El 31 de octubre pasado en la cancha de Lanús perdimos mucho más que una semifinal de América. Entre la mano no cobrada a Marcone y el primer gol de Sand existió un quiebre absolutamente negativo para nuestra historia reciente. Fue como que una sombra tenebrosa posó arriba nuestro, y nos apagó las luces por tiempo indeterminado. Ahí el plantel (que hasta allí sin jugar un fútbol brillante siempre había dado muestras de carácter) se desplomó por completo.
Pero lo más grave fue la otra consecuencia inesperada. Porque la sombra también había alcanzado por primera vez a tapar la cabeza de Gallardo. El que nunca había mostrado signos de debilidad también quedó tambaleando después de semejante golpe. Cada vez que en estos casi cuatro años de convivencia con el Muñeco hubo un bajón futbolístico, fue siempre él quién rescató al equipo desde lo mental para no desenfocarse. Pero hoy es diferente, porque aquel simbronazo copero lo metió de lleno en una telaraña absoluta de confusión de la cual no puede salir.
Prueba tres o cuatro equipos diferentes cada semana, y sigue atado a un sistema que no le responde hace varios meses.
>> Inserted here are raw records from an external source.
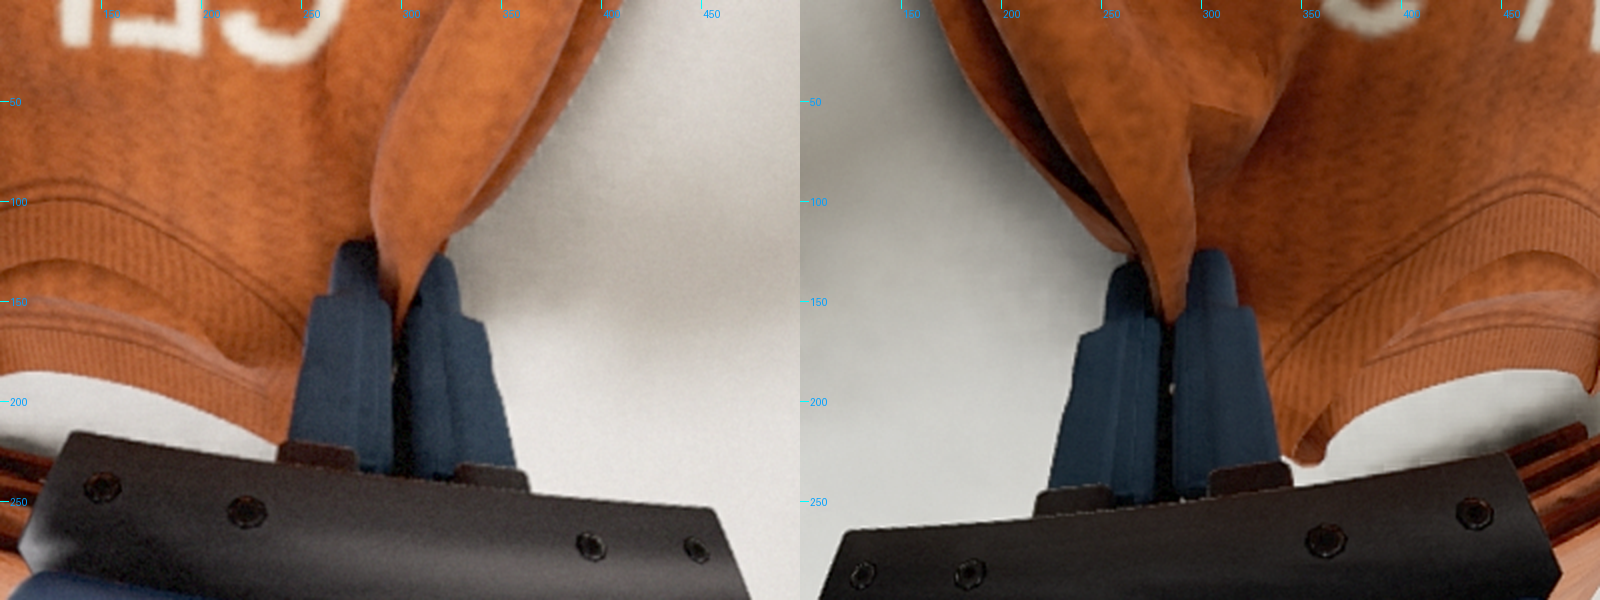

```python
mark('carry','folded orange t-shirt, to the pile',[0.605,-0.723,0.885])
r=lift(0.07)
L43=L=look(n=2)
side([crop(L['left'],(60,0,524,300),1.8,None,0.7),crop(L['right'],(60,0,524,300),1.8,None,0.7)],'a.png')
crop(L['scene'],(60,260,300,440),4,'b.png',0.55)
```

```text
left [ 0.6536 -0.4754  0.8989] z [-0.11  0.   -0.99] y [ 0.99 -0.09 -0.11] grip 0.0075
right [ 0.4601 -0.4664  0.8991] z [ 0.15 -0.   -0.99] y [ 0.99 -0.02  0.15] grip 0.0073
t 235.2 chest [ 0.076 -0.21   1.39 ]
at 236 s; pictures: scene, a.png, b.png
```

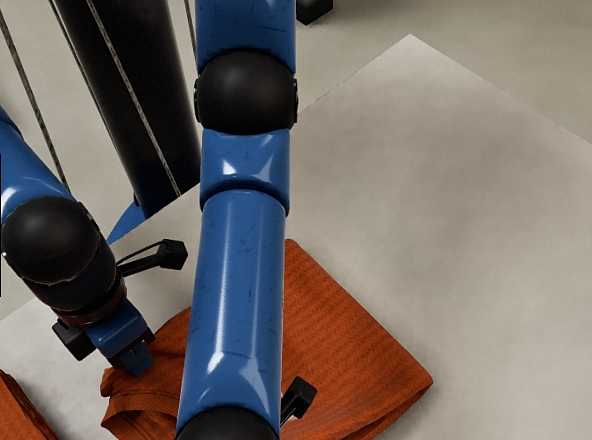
La defensa se arrastra. Los laterales siguen recibiendo sin generar sorpresa. La mayoría de los volantes juegan cada partido en una posición distinta. Y los delanteros son las víctimas del sistema. En ningún momento parece haber un mensaje claro de lo que tienen que hacer con la pelota, y si existe no está llegando a destino.
Obviamente que el 90% de los jugadores bajó considerablemente el nivel, pero es muy difícil analizar individualidades cuando lo colectivo está quebrado, o no poner justamente ese aspecto como razón máxima de aquello. Si se tratase de cualquier otro entrenador hoy estaríamos hablando de un fin de ciclo, porque realmente no hay ninguna razón futbolística que genere algo de esperanza. En todo el 2018 sólo hemos tratado de salir a flote gracias a un par de genialidades de Scocco, y al amor propio de dos o tres jugadores encabezados por Mora. Lo demás ha sido un cúmulo de impotencias asombrosas, donde en cada partido se profundizaron los errores y se siguen rifando los puntos y el prestigio.
Uno ve jugar a este equipo y está todo dado vuelta. Ningún rival parece temernos. Todo el respeto que habíamos recuperado en el 2014 quedó en el olvido. Y eso lastima el alma. Quedar faltando nueves fechas casi sin chances de terminar entre los 11 (sí, once) equipos que van a jugar las copas en el 2019 es un papelón indefendible.
River debe formatear el disco. Limpiar todos los virus, y resetearse desde cero. Y eso llevará tiempo. Por eso creo que ganar o perder el 14 repercutirá sólo en lo anímico, y que para la sanación completa harán falta muchos retoques. El problema de raíz es mucho más profundo que el resultado de una final. Hay que encontrar una nueva forma de jugar, porque ésta fracasó de pies a cabeza. Hoy nos tapó una sombra y todavía queda abierta una pequeña porción de ventana por si llega a asomar el sol que tantas veces nos hizo ver el Muñeco, pero si no cambiamos el chip lo que nos va a tapar por completo va a ser el agua.